Je relevai lentement les yeux vers lui, croisant son regard fauve, brillant d’un éclat trouble. Ses prunelles dorées s’ancrèrent dans les miennes avec une intensité presque suffocante, comme s’il sondait les recoins les plus reculés de mon être. Un sourire s’étira lentement sur ses lèvres, carnassier, mal contenu. Il passa sa langue sur sa lèvre inférieure avec une langueur malsaine, comme si la tension de l’instant avait éveillé chez lui un plaisir dérangeant. Un frisson glacé me traversa l’échine, et un haut-le-cœur me saisit. Mon visage se crispa de dégoût. Cet individu dégageait quelque chose de profondément perturbant, une noirceur rampante qui semblait vibrer autour de lui.
Je me détournai légèrement pour tendre la main à Melvin, toujours au sol. Il saignait à l’arcade sourcilière, une mince traînée rouge s’étirant jusqu’à sa joue. Du bout du pouce, je recueillis le sang. Melvin me lança un regard surpris, presque interdit, mais resta silencieux. En un battement de cils, son attention se détourna, rivée sur notre adversaire. Dans un geste sec, il m’attira derrière lui. Je faillis perdre l’équilibre, me retenant de justesse contre le mur, le cœur battant.
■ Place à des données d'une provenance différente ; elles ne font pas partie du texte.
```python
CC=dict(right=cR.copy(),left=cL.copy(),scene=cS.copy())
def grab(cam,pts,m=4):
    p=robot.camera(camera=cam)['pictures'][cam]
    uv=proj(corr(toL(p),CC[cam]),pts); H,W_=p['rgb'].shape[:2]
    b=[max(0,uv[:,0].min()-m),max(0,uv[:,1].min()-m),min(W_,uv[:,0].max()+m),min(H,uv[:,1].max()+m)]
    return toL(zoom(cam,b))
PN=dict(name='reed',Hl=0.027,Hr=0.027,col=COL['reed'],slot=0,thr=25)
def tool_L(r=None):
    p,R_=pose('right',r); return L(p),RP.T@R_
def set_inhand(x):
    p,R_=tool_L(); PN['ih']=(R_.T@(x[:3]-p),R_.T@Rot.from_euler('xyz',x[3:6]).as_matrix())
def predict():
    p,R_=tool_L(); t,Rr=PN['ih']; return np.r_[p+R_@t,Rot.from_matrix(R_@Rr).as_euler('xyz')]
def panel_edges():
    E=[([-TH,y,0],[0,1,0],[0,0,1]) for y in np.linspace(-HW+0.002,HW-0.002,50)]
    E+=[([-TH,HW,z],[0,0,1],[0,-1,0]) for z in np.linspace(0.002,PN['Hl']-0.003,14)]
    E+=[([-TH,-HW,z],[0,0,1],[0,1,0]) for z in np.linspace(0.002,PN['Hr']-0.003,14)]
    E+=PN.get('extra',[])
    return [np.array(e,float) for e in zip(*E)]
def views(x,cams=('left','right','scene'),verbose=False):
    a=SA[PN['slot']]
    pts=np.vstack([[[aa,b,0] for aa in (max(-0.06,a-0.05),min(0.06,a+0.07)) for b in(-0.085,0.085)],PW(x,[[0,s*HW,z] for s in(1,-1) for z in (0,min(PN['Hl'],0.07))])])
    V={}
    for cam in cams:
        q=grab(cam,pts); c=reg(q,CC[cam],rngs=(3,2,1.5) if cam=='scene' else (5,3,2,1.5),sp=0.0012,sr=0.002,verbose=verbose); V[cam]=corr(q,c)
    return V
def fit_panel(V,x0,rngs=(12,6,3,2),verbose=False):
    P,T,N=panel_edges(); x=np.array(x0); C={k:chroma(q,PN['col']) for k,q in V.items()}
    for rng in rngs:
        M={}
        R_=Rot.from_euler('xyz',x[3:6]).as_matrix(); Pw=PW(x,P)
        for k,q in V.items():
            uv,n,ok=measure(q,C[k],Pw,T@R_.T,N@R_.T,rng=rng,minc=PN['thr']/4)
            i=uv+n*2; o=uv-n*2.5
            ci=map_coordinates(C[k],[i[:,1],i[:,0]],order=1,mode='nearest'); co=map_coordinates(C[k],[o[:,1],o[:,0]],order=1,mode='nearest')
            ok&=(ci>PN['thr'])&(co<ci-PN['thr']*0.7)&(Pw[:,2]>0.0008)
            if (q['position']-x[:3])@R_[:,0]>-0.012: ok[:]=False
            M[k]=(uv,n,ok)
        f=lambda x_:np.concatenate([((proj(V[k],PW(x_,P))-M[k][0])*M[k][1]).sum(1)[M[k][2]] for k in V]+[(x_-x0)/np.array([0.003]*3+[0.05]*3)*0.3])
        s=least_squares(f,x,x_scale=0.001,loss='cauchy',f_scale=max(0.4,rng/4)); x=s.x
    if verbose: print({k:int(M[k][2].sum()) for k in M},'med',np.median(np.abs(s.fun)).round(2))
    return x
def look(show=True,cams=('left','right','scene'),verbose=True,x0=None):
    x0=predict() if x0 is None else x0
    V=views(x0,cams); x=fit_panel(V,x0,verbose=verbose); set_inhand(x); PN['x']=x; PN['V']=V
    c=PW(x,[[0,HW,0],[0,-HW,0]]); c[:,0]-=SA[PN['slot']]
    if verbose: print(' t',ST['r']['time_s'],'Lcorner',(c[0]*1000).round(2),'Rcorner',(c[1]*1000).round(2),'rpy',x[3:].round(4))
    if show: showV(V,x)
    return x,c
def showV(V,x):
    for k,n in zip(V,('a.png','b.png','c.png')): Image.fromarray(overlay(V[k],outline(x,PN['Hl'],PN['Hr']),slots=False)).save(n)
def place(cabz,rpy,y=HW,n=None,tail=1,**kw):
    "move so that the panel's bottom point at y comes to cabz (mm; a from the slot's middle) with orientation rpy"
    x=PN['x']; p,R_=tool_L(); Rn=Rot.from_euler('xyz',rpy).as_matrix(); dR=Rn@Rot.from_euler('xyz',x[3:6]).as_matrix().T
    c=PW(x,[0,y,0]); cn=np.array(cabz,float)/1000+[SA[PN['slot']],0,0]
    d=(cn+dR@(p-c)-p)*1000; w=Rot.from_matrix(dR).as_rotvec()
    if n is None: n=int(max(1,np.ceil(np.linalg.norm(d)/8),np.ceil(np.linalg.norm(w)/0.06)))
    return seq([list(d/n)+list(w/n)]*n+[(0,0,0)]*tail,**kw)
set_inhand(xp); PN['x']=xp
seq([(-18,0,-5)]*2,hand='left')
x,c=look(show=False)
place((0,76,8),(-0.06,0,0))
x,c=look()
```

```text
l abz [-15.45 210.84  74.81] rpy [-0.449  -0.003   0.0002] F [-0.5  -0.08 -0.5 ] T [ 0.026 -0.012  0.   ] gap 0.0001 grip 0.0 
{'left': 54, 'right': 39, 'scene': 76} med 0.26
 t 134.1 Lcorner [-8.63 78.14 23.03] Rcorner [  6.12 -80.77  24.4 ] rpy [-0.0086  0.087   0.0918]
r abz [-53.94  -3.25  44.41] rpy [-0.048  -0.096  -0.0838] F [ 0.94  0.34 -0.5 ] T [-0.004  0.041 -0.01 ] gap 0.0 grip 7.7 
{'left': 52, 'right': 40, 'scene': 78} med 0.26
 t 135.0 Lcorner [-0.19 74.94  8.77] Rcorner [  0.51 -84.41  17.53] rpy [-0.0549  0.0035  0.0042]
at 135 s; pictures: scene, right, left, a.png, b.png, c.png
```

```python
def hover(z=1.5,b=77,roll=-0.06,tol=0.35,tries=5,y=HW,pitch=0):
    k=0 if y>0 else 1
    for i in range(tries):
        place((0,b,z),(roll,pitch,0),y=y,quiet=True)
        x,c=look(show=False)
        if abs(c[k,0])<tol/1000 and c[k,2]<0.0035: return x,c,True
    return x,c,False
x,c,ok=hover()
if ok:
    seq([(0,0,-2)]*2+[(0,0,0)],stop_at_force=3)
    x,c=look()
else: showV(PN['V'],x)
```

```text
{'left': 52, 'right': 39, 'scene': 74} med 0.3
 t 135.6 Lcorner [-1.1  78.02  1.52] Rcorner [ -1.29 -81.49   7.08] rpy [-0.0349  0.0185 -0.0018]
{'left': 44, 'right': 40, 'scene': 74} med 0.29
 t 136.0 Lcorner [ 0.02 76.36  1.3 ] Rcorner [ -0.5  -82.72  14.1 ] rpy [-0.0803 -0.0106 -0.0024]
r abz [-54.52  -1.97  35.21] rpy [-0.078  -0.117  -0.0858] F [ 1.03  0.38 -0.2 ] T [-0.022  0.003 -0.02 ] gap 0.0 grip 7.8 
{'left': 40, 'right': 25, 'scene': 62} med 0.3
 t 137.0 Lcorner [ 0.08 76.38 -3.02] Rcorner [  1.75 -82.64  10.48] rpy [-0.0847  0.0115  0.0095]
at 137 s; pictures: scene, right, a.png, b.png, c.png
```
Fay nous observait, immobile. Un éclat moqueur dans les yeux, il se délectait de notre trouble. Et c’est là que je le vis. L’objet qu’il faisait rouler entre ses doigts. Une arracheuse. Il la tapotait doucement contre sa paume, comme on flatte un fauve en laisse.
— On en était où, déjà ? Ah oui…
— Ça suffit, Fay. Laisse-nous.
— Pas sans récupérer ce que je suis venu chercher.
Melvin me maintenait contre lui. Je sentais sa chaleur, son souffle court. Sous sa peau, ses muscles contractés à l’extrême. En face, Fay leva les yeux au ciel avec une nonchalance cynique. Puis, dans un geste d’une lenteur volontairement théâtrale, braqua l’arracheuse droit sur nous. Le canon de l’arme brillait sous la lumière tremblante du couloir. Ses yeux, auparavant dorés, s’étaient assombris comme si une ombre les avait engloutis. Je n’eus pas besoin qu’il parle pour savoir qu’il était prêt à appuyer sur la détente. Sans une once d’hésitation.
— Tu serais donc prêt à risquer ta vie ? lança-t-il d’un ton glacial, presque amusé.
Melvin resta muet. Je le sentis se raidir davantage, son bras frémissant d’une colère contenue. Chaque respiration qu’il prenait semblait alimenter la tempête qui grondait en lui. La peur montait en moi, comme une vague acide, mais elle était balayée par une certitude : nous ne pouvions pas le laisser faire. Je ne laisserai pas Fay toucher à Mattheus. Jamais. J’étais prête à risquer ma vie, comme Melvin semblait l’être aussi.
Le poids de Melvin se fit plus lourd contre moi. Mon cœur manqua un battement. Pendant un instant suspendu, j’ai cru qu’il s’effondrait. Qu’il avait été touché. Mais ce n’était pas ça. C’était un bond. Un jaillissement de rage. De détermination. Il s’élança sur Fay avec la force d’un fauve, le percutant de plein fouet. L’assaillant bascula à la renverse dans un grognement surpris. L’arracheuse lui échappa des mains, glissant sur le sol dans un bruit métallique.
Je courus, mon regard rivé sur l’arme. Mon sang pulsait dans mes tempes. Chaque pas me rapprochait du salut. Mais une silhouette se ressaisit plus vite que prévu. Fay. Il se redressa d’un mouvement fluide, presque inhumain. Sa main fondit sur l’arme avant la mienne. Il me devança d’une fraction de seconde.
Je m’arrêtai net.
Il me lança un regard qui fit naître le froid au creux de mon ventre. Son sourire était déformé. Cruel. Son doigt se posa lentement sur la détente, presque avec plaisir. Je ne bougeais plus. L’air autour de moi semblait se figer, s’épaissir.
Puis son index bougea.
Je levai les yeux. La lumière s’alluma au fond du canon, embrassant mon âme. Je n’entendis que le cri lointain de Melvin, avant de perdre l’équilibre.